Relokasi Pedagang Pantai MAF demi Keindahan Ibu Kota Provinsi
Menurut Yulianus Pasang, pemindahan ini didasarkan pada status Kabupaten Nabire yang kini telah resmi menjadi ibu kota Provinsi Papua Tengah.

NABIRE - Sekretaris Daerah (Sekda) Kabupaten Nabire, Yulianus Pasang, S.Pd., M.Pd., menjelaskan alasan penting di balik kebijakan relokasi pedagang kaki lima dari Pantai Nabire (sebelumnya MAF) ke kawasan Taman Gizi.
Menurut Yulianus Pasang, pemindahan ini didasarkan pada status Kabupaten Nabire yang kini telah resmi menjadi ibu kota Provinsi Papua Tengah. Ia menegaskan, sebagai ibu kota provinsi, Kabupaten Nabire dituntut untuk berbenah serta menata tata ruang perkotaan agar terlihat indah dan representatif.
Pemerintah daerah melihat kondisi di Pantai Nabire sudah semakin padat dengan meningkatnya jumlah penduduk serta aktivitas para penjual buah-buahan, bakso dan pedagang lainnya.

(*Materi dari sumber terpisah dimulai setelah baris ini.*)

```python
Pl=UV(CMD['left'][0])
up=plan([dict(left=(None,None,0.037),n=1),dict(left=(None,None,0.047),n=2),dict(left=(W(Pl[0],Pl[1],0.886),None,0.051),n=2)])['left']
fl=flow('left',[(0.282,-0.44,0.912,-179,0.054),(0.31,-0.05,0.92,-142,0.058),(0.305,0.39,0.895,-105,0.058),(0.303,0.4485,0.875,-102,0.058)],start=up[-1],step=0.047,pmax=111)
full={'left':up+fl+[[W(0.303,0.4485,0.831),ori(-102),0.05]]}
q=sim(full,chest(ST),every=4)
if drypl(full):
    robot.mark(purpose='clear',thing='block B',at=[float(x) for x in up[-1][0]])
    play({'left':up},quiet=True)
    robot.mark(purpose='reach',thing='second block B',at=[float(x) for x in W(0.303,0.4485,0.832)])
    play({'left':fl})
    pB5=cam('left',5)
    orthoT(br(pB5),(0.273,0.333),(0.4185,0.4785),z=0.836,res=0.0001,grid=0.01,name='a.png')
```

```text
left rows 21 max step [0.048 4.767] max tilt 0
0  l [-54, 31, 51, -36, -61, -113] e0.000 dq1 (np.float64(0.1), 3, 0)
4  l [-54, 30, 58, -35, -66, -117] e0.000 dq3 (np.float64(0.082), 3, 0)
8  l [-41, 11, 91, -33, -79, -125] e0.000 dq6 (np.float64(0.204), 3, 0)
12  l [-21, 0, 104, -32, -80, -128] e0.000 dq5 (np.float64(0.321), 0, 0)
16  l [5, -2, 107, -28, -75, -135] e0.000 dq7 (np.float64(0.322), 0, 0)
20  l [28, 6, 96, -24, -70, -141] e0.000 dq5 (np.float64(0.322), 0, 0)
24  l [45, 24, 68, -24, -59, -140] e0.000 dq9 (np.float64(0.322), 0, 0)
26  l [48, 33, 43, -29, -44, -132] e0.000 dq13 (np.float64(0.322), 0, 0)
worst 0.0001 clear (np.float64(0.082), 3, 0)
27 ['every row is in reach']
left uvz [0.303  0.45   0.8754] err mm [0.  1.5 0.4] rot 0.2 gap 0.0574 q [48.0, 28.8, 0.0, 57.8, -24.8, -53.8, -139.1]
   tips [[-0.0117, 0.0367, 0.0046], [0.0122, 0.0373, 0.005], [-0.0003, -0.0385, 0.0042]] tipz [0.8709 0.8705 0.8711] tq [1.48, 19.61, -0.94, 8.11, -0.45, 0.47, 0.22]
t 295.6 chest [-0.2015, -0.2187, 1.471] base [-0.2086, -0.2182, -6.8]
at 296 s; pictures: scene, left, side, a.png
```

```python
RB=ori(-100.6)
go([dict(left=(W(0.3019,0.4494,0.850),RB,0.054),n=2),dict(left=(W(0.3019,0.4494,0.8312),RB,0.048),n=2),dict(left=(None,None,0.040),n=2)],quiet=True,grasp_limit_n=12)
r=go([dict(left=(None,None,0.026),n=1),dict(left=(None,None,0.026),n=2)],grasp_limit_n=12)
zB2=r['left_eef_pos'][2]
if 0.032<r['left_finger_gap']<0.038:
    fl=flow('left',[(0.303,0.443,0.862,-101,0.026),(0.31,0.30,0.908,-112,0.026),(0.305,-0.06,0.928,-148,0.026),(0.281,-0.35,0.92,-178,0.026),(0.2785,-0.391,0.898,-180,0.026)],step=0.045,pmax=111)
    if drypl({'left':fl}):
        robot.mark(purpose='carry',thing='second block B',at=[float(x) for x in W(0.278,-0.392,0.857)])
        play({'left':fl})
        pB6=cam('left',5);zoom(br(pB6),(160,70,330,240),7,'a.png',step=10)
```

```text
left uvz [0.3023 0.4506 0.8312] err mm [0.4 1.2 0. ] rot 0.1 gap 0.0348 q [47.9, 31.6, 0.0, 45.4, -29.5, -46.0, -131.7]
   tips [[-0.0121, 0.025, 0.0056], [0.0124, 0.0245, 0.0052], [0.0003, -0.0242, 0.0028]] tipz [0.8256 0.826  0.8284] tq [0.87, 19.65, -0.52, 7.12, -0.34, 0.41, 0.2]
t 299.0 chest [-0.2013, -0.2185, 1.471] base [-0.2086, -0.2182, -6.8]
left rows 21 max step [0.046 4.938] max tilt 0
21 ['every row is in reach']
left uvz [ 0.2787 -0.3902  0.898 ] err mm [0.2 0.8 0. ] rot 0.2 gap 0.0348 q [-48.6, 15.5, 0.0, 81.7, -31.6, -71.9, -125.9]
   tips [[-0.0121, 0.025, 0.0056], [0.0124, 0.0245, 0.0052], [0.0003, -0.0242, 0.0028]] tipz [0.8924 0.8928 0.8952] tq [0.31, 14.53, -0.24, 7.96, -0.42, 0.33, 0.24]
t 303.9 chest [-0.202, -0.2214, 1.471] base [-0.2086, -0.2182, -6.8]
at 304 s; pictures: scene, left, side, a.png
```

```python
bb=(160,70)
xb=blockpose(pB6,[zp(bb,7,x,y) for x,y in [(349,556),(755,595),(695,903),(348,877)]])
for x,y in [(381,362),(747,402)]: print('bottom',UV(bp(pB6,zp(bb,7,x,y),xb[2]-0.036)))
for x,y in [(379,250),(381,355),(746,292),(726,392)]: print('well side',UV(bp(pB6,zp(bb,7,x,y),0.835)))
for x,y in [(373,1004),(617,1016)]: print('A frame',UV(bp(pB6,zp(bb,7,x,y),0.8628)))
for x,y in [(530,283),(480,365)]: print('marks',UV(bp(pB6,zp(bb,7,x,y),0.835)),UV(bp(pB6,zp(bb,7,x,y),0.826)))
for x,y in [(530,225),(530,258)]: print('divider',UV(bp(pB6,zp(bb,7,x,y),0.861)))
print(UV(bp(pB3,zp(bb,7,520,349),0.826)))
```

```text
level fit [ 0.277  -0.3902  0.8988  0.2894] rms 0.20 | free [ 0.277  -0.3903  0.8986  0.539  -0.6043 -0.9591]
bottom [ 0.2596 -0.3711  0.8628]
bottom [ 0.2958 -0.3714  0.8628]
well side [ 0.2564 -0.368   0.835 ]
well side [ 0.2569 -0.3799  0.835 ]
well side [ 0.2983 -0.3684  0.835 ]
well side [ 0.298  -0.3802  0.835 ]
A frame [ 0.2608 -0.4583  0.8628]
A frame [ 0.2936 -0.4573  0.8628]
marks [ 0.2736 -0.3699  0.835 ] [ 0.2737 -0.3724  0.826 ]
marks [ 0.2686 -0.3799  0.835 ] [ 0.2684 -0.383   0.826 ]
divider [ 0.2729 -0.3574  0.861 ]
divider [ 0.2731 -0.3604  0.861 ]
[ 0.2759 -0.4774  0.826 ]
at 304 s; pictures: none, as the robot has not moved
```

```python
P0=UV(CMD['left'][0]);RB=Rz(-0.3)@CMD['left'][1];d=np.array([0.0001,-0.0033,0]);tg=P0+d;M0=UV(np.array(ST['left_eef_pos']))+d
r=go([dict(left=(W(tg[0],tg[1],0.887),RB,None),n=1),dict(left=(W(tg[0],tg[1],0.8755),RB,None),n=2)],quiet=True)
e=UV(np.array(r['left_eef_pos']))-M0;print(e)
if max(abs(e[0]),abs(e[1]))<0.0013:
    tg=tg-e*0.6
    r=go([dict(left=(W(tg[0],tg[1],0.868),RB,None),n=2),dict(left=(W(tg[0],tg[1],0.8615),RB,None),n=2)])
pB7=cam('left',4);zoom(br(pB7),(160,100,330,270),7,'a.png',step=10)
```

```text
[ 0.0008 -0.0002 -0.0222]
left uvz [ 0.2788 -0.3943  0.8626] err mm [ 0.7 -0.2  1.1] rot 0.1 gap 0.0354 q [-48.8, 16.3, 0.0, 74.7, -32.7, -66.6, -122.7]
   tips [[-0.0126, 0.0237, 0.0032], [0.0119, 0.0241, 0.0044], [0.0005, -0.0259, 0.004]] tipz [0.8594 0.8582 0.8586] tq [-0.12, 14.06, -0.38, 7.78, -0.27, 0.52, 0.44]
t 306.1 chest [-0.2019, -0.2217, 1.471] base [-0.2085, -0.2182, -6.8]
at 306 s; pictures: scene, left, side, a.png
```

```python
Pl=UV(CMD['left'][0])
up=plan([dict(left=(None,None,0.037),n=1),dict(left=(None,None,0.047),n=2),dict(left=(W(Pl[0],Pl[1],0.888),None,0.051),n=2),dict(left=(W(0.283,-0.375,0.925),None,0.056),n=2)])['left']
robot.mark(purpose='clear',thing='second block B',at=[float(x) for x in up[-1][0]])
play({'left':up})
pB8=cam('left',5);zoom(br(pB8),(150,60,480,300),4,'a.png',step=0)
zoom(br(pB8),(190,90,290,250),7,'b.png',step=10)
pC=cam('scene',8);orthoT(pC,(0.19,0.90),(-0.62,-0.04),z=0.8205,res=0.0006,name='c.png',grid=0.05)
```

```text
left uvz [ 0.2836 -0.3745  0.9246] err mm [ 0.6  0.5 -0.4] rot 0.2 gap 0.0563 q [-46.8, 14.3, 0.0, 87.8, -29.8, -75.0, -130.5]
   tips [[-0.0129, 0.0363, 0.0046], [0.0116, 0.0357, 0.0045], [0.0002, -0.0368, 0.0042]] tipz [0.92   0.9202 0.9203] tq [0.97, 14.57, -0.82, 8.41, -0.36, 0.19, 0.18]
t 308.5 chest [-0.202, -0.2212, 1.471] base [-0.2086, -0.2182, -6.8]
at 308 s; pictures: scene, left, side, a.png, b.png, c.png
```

“Karena jumlah penjual semakin banyak dan lokasi Pantai Nabire sudah tidak memungkinkan serta semakin sempit, maka pemerintah mengambil kebijakan penataan kota ini,” ujar Yulianus Pasang saat ditemui di ruang kerjanya, Selasa (15/9/2026).
Sebagai solusi, pemerintah daerah mengarahkan para pedagang untuk pindah ke kawasan Taman Gizi Oyehe yang memiliki lahan lebih luas hingga ke bagian belakang pertokoan.
Kebijakan penataan ini juga bertujuan untuk menjaga kebersihan, ketertiban serta keamanan kota agar masyarakat merasa nyaman dan tidak lagi mendapati sampah yang berserakan.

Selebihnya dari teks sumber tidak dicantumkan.